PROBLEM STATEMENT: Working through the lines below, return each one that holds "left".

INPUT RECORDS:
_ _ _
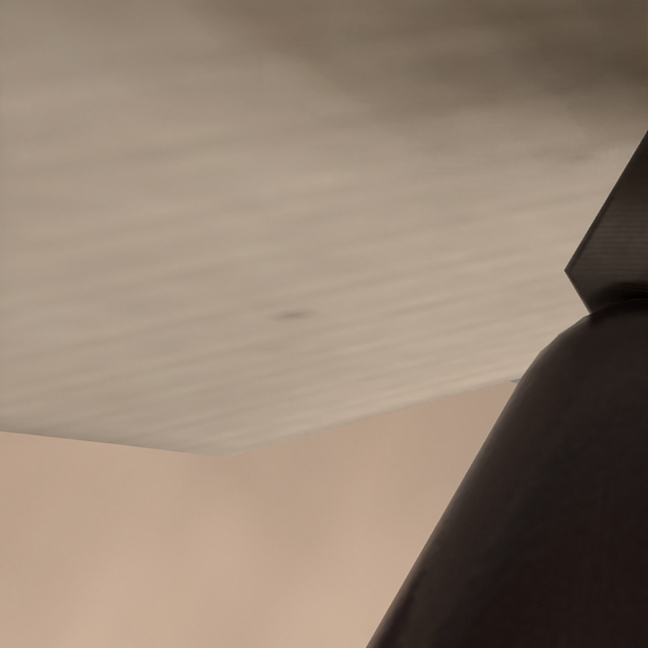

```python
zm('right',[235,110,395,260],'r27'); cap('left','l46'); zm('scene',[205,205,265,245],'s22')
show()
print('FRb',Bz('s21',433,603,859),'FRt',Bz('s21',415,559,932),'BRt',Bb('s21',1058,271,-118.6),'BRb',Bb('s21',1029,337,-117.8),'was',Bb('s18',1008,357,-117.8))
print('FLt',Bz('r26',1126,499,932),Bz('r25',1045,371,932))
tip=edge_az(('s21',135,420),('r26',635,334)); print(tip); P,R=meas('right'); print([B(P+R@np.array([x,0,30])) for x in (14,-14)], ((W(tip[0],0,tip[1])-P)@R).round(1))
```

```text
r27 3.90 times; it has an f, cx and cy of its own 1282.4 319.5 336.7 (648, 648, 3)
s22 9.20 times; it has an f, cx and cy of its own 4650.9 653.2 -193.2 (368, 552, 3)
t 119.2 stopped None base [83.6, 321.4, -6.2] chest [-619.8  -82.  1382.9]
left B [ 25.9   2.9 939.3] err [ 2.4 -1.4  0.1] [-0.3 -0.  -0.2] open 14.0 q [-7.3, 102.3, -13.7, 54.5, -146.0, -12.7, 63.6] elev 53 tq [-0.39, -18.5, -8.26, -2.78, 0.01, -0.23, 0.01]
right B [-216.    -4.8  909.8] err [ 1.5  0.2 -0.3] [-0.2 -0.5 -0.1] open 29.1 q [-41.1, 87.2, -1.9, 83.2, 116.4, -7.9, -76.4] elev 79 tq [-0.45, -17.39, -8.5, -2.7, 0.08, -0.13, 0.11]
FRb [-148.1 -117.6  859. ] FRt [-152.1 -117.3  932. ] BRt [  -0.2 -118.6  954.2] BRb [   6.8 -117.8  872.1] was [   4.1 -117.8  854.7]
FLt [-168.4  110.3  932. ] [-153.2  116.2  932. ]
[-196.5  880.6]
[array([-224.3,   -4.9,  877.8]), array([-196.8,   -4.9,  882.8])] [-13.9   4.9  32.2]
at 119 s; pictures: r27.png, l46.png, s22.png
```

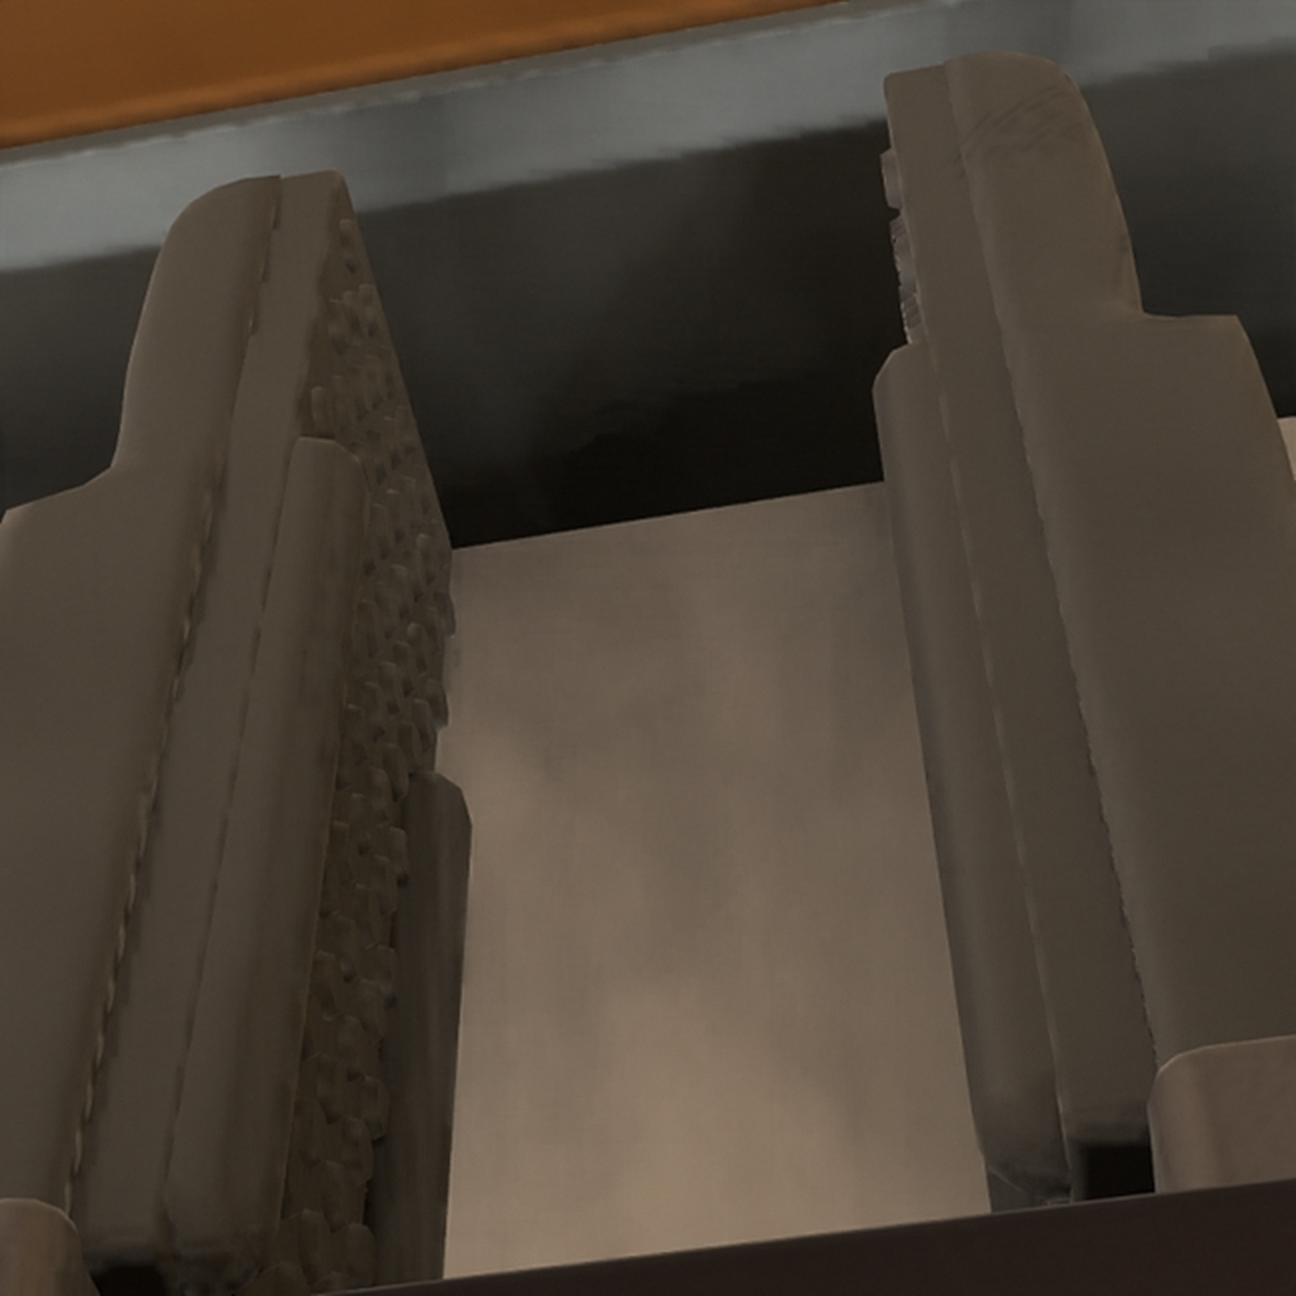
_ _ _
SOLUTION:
zm('right',[235,110,395,260],'r27'); cap('left','l46'); zm('scene',[205,205,265,245],'s22')
left B [ 25.9   2.9 939.3] err [ 2.4 -1.4  0.1] [-0.3 -0.  -0.2] open 14.0 q [-7.3, 102.3, -13.7, 54.5, -146.0, -12.7, 63.6] elev 53 tq [-0.39, -18.5, -8.26, -2.78, 0.01, -0.23, 0.01]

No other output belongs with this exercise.